WAL-MART heir John Walton, the 11th richest person in the world, has been killed in the crash of a homemade, experimental aircraft.

Heir to Wal-Mart empire dies in plane crash

Walton, of Jackson, Wyoming, who threw his considerable financial support behind efforts to educate low-income children, crashed shortly after take-off on Monday from Jackson Hole Airport in Grand Teton National Park, the company said. The cause of the crash was not known and will be investigated, officials said. Walton was 58.

“I think all you can say is he was just a good man and today, you grieve,” Jay Allen, Wal-Mart senior vice president of corporate affairs, told The Morning News of Springdale.

Walton, one of three sons of Wal-Mart founder Sam Walton and a member of the company’s board, was a major advocate of school vouchers, supporting efforts to create taxpayer-funded ways for students to attend private schools.

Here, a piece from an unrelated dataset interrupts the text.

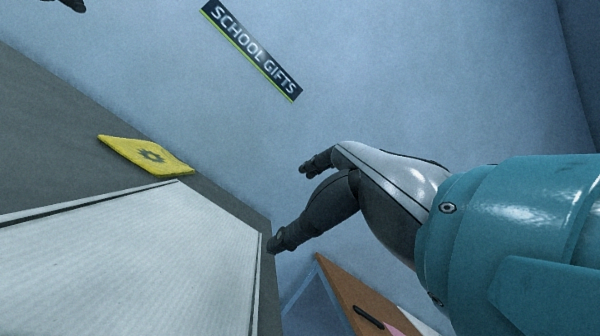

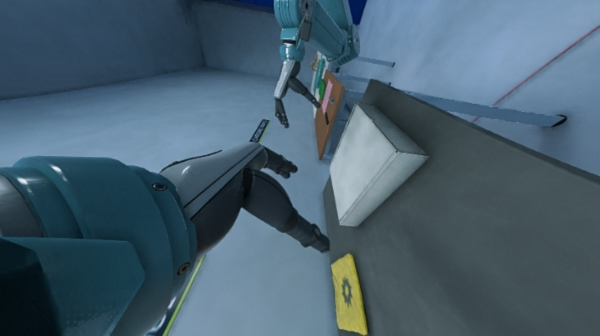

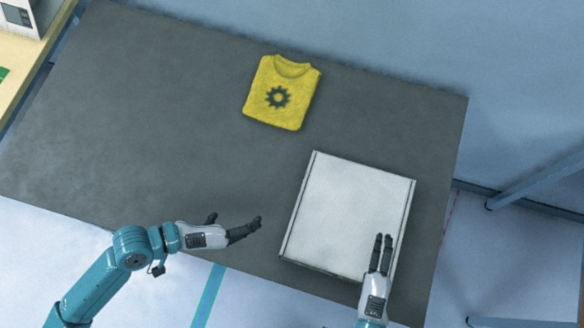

Walton founded the Children’s Scholarship Fund in 1998 to provide low-income families with money to send their children to private schools. The foundation started with $67 million from the Walton Family Foundation and benefited more than 67,000 children.

In March, Forbes magazine listed John Walton as No 11 on its list of the world’s richest people with a net worth of $18.2 billion. He was tied with his brother Jim, one spot behind his brother Rob, and just ahead of his sister, Alice, and his mother, Helen.

“I certainly have nothing negative to say about the man at all. He was a prince,” said Walton’s former wife, Washington County Circuit Judge Mary Ann Gunn. “He loved to build things. He loved motorcycles. He built his own motorcycle.”

The plane he died flying was an experimental ultralight aircraft with a small, gasoline-powered engine and wings wrapped in fabric similar to heavy-duty sail cloth, officials said.